Designers showcase creativity at North Bay Fashion Ball

Fabric, fibres, found objects, they all do things they’ve never been asked to do together before. That’s one description of the rich, strange, wonderful and downright bizarre creations that were displayed before the delighted eyes of attendees at the third annual North Bay Fashion Ball.

“The show is a tiered birthday cake, or ziggurat, with fireworks,” said show founder and presenter Cincinnatus Hibbard, describing the show as “where the region’s best designers and street stylers step up their game and meet their fanatics.”
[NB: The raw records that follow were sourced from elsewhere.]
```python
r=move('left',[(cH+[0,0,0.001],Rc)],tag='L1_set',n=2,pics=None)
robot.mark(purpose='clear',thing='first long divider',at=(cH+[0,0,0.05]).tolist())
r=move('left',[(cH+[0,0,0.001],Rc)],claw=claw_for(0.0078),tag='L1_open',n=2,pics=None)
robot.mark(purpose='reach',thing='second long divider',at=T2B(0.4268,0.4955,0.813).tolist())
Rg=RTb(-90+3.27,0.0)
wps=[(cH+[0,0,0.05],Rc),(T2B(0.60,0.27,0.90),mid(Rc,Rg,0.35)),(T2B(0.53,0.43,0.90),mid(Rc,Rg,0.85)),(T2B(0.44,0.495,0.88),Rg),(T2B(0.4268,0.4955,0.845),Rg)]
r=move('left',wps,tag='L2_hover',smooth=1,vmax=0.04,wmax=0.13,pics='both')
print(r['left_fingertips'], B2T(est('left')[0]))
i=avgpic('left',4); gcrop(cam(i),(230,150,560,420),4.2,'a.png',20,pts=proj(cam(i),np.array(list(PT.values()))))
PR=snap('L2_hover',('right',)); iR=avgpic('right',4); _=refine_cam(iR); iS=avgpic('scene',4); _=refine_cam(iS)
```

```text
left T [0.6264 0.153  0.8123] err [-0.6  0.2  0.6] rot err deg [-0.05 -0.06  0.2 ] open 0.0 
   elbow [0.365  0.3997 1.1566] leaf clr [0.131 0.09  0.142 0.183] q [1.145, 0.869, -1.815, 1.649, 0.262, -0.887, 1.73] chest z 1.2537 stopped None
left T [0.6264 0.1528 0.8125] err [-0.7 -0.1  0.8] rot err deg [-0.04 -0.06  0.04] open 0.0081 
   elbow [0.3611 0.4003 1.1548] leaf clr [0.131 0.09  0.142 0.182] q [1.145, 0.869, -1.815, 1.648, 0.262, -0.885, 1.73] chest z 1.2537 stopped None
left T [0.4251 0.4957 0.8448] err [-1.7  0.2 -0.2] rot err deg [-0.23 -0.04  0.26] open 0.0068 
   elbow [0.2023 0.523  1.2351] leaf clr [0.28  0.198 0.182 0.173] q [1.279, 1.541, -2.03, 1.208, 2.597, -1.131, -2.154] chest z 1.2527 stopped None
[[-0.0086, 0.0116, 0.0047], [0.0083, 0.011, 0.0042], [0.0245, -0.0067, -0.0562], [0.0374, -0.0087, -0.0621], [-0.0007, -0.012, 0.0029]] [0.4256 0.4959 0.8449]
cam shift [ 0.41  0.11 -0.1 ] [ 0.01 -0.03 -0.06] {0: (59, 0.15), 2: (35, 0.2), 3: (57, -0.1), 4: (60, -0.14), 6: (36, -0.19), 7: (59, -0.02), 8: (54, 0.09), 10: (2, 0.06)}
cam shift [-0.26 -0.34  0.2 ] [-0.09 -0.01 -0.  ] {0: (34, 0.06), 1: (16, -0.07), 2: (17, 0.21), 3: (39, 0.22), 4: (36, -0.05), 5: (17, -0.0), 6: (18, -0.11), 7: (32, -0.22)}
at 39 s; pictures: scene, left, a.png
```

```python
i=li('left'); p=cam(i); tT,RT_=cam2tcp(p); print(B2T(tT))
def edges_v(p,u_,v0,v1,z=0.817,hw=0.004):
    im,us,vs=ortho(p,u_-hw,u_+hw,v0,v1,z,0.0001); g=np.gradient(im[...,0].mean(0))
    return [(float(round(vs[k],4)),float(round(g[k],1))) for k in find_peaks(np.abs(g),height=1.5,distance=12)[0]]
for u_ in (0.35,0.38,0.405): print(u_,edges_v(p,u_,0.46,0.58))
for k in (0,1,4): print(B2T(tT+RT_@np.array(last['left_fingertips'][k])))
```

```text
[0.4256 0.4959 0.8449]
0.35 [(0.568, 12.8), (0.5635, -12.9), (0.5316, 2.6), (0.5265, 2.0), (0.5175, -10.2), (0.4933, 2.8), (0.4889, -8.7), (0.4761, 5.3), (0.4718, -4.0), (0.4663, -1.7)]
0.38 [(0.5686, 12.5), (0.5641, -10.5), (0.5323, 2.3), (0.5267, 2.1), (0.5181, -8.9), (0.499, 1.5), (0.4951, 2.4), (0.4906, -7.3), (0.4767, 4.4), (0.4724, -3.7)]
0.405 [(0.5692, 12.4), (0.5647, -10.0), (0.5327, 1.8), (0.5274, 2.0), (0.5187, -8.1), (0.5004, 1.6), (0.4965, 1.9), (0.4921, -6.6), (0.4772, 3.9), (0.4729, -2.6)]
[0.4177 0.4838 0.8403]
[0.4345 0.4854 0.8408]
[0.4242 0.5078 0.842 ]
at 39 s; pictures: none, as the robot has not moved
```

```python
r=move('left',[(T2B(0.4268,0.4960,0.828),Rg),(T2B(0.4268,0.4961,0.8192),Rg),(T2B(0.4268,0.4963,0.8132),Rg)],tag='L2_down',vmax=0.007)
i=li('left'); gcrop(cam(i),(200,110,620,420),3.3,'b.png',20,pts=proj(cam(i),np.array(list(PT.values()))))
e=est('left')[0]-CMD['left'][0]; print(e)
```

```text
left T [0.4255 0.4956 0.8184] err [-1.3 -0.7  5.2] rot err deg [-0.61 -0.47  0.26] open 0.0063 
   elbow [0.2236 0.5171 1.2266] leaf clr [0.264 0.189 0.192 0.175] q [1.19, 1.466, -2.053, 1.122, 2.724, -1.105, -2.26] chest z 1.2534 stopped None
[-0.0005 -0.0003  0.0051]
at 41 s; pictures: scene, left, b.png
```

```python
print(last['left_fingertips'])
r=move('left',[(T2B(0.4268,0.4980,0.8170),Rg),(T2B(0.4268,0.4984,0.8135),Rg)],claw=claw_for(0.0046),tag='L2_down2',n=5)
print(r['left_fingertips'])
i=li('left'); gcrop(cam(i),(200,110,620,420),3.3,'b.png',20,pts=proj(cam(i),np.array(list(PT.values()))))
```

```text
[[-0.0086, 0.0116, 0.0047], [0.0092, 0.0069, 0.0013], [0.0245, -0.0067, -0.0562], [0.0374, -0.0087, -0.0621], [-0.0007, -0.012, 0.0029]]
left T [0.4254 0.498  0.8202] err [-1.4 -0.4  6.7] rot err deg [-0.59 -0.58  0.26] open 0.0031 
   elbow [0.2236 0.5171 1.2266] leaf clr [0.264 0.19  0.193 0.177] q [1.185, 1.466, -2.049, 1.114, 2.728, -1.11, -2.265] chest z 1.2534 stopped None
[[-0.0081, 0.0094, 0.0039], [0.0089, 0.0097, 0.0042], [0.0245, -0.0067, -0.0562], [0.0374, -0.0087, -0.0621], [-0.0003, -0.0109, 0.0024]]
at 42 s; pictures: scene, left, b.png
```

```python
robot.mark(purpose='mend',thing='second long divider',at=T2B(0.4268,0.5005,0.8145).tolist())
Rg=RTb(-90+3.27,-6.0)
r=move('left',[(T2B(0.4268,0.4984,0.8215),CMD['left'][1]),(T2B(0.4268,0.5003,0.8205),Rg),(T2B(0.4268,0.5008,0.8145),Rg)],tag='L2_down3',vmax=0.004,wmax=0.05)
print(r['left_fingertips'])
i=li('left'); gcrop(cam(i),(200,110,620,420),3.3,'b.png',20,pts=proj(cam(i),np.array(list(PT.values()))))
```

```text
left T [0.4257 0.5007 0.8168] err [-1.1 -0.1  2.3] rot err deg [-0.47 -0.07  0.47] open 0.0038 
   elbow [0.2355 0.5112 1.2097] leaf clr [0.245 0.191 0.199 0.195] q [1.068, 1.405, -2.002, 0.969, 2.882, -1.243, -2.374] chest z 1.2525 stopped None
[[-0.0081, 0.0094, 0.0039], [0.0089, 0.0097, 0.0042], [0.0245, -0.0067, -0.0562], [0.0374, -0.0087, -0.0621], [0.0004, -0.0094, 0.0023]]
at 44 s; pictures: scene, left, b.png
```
Held at Lagunitas Brewery and Beer Sanctuary on Saturday, May 18, the well-attended event was a lively passing of the torch, with Hibbard organizing the show for the last time. Starting next year, co-founder Lena Claypool will take over the running of the event, which has grown and expanded every year since its debut in 2022.

This highly entertaining spectacle – preceded this year by an arts and fashion market with live music – annually showcases the creations of local designers and designers, all carefully selected to represent different age groups, looks and aesthetics. This year’s main presenters were Reprezent, Buck Lucky Brand, Love Morgue, Poofii Studio, The Princess Boutique and YLX Design.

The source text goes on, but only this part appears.